Naar boven ↑

Rechtspraak

Beslissen zonder te beraadslagen?

Tenslotte heeft verzoeker aangevoerd dat de afwijzende beslissing op het verzoek tot schorsing en op het verzoek eerst een schriftelijke tussenbeslissing te nemen, al genomen was voorafgaand aan de zitting, aangezien hij het hof hierover niet heeft zien beraadslagen.

Het hof constateert dat het beeldverslag van de zitting van 18 november 2016, dat is vastgelegd op de door mr. X overgelegde usb-stick, de door verweerders gestelde gang van zaken bevestigt.
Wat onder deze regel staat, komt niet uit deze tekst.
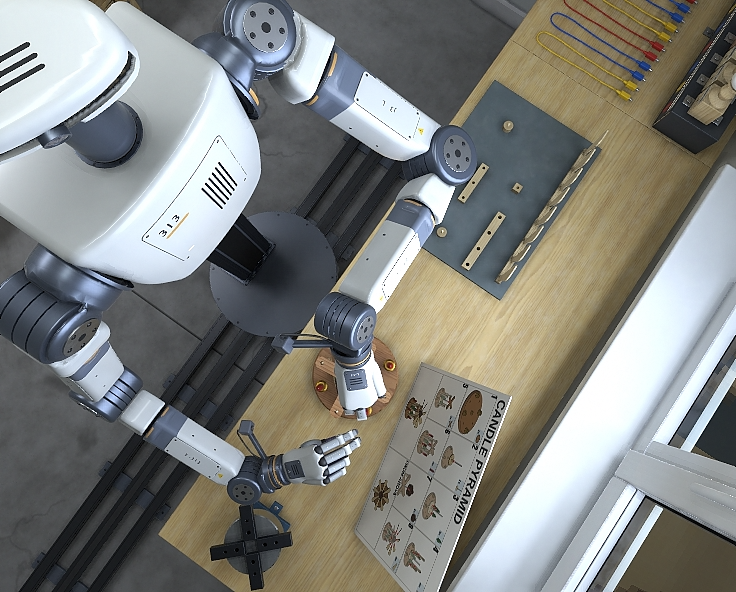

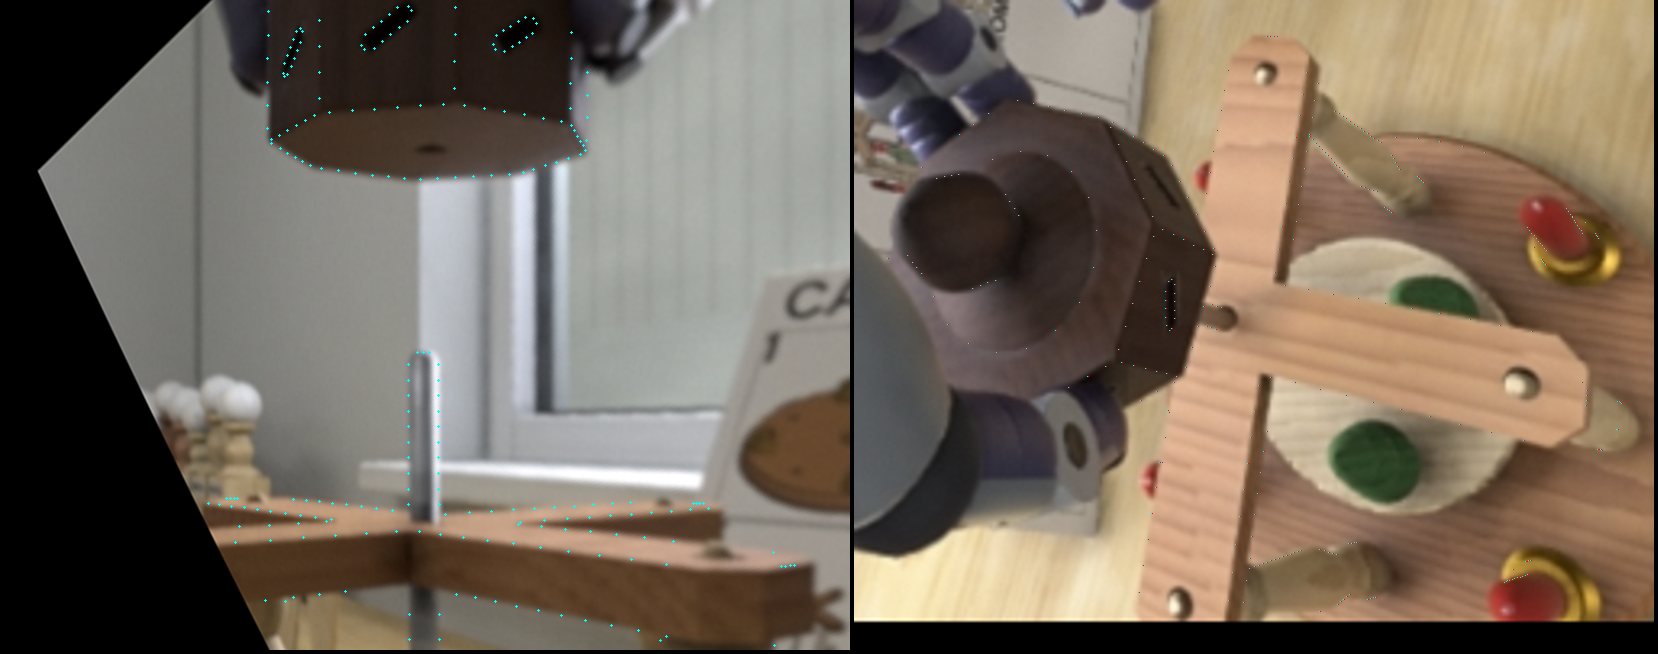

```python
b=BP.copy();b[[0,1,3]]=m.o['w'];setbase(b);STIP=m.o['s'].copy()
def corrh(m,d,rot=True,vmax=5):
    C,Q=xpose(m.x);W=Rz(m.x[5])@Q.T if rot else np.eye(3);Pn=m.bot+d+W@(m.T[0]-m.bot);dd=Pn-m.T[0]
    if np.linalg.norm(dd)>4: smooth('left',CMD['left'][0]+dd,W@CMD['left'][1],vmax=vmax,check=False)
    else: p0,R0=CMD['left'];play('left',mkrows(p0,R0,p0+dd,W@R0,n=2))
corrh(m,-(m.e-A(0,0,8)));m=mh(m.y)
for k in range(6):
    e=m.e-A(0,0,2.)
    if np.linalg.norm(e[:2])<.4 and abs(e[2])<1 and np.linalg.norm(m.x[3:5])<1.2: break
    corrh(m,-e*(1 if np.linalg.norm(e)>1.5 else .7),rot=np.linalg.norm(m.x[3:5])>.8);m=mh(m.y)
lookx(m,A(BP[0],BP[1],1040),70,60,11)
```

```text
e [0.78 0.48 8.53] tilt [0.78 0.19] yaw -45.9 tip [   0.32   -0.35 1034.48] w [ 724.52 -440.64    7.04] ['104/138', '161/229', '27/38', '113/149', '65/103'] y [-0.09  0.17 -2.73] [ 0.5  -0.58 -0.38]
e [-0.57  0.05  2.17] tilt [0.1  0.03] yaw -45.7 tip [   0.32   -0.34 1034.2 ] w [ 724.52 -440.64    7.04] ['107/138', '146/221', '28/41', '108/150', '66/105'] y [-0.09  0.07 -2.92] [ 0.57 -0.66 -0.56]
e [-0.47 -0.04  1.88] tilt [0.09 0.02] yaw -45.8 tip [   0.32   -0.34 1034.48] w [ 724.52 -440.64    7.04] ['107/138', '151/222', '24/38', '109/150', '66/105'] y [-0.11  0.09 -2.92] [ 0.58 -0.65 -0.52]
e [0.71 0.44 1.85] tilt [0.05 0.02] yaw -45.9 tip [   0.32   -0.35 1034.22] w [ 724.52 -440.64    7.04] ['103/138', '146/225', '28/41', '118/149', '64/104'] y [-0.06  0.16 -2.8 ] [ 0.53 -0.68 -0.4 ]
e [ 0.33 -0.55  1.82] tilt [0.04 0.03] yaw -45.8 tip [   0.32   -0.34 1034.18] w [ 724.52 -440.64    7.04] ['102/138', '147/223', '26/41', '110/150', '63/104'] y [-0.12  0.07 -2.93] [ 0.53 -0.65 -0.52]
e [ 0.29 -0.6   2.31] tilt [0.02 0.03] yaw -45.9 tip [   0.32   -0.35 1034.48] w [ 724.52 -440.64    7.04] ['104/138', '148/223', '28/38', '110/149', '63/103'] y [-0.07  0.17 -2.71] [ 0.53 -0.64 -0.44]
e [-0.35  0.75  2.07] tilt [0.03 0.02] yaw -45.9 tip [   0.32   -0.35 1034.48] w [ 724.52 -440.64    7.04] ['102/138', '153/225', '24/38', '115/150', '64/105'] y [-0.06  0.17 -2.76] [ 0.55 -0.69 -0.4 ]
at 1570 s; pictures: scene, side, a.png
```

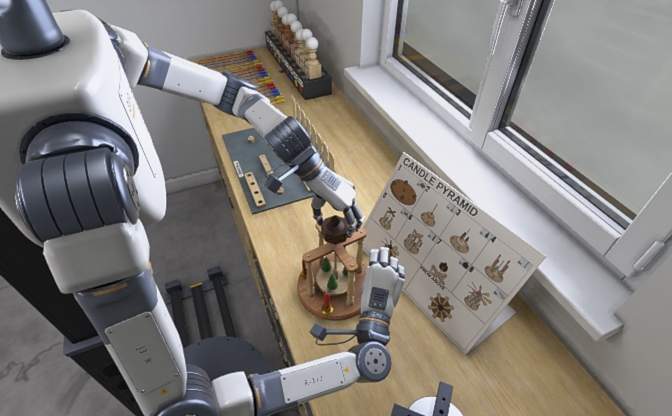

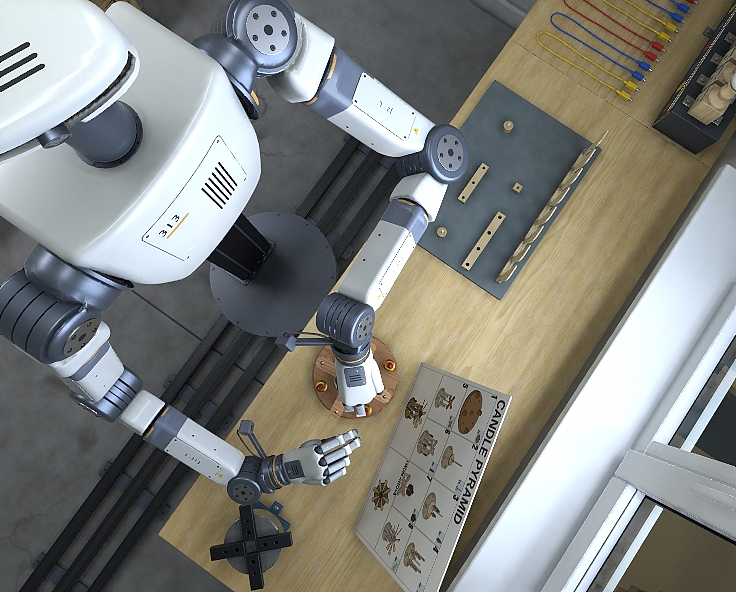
Daarop is te zien en te horen dat de voorzitter na discussie en het herhaalde verzoek van verweerder tot het geven van een schriftelijke tussenbeslissing links en rechts naar de medeleden van het hof kijkt en zegt: “Ik kijk […] naar de leden van het hof of er anders tegenaan gekeken wordt”, waarbij geen van de leden ontkennend reageert, waarop de voorzitter zegt: “Nee, dan gaan we de zaak volledig inhoudelijk behandelen”.
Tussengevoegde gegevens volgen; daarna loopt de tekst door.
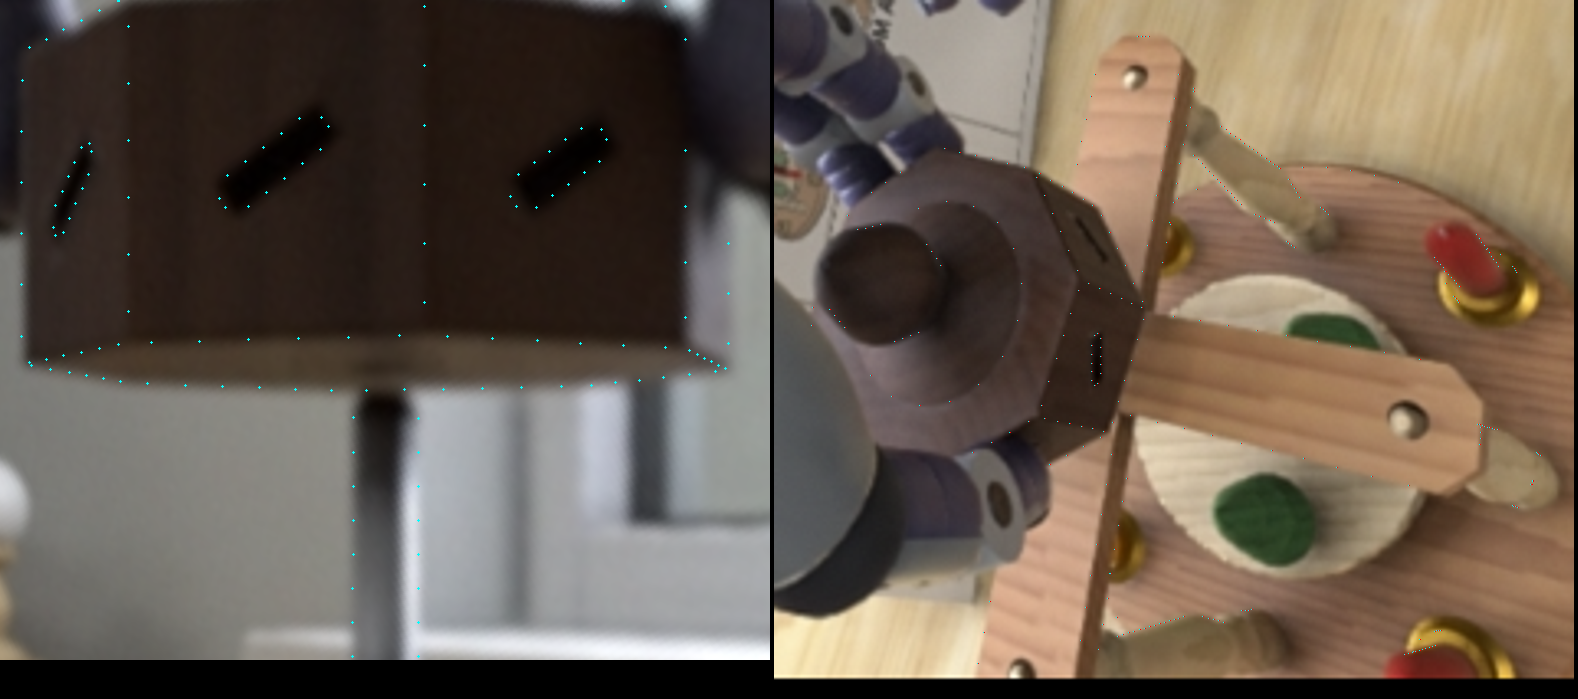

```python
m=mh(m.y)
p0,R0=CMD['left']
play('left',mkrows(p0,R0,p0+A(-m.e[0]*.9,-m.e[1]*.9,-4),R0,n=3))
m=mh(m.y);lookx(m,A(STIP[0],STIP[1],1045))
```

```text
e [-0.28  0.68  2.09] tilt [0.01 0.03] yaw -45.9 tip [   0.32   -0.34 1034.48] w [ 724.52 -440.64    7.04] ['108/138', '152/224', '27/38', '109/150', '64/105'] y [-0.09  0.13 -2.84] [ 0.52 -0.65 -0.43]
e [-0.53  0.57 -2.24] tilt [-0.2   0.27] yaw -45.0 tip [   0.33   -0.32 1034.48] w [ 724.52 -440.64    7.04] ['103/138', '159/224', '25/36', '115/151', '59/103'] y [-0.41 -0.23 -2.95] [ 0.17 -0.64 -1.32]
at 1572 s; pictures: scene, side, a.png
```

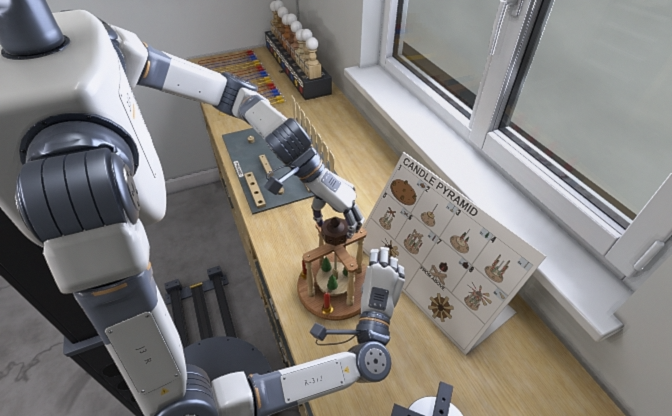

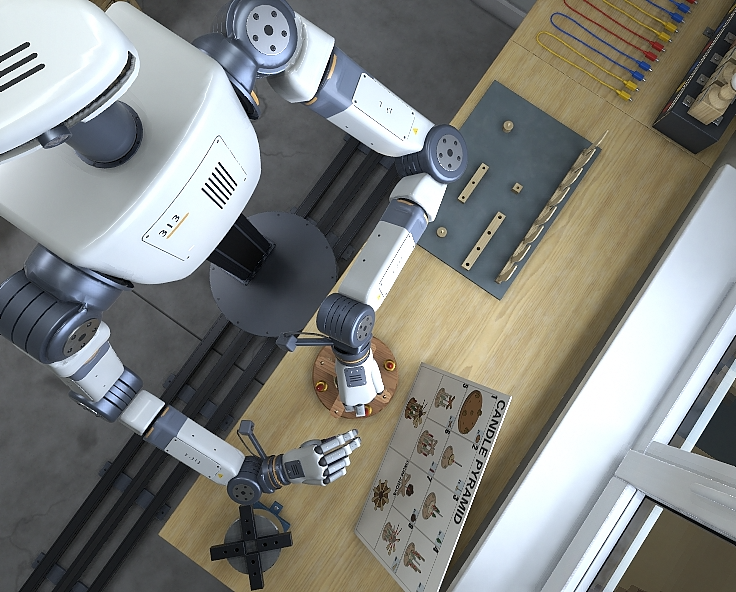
Het stond verweerders vrij voorafgaand aan de zitting in raadkamer te beraadslagen over de vraag of bij een ter zitting herhaald verzoek om eerst een tussenbeslissing te nemen op de preliminaire verweren door het hof afgeweken zou worden van de door de voorzitter in de correspondentie aangegeven lijn. Deze beraadslaging vooraf doet er niet aan af dat, naar aanleiding van hetgeen door en namens verzoeker ter zitting naar voren werd gebracht, het hof alsnog ter zitting – al dan niet na daarover in raadkamer aanvullend te hebben beraadslaagd – diende te beslissen of het verhandelde ter zitting aanleiding vormde het verzoek te honoreren. Uit de in de vorige alinea beschreven feitelijke gang van zaken blijkt dat de beslissing het verzoek om een tussentijdse beslissing op de preliminaire verweren af te wijzen ter zitting door het voltallige hof is genomen. Dit onderdeel van de wrakingsgrond, dat uitgaat van het tegendeel, mist dan ook feitelijke grondslag en wordt daarom verworpen.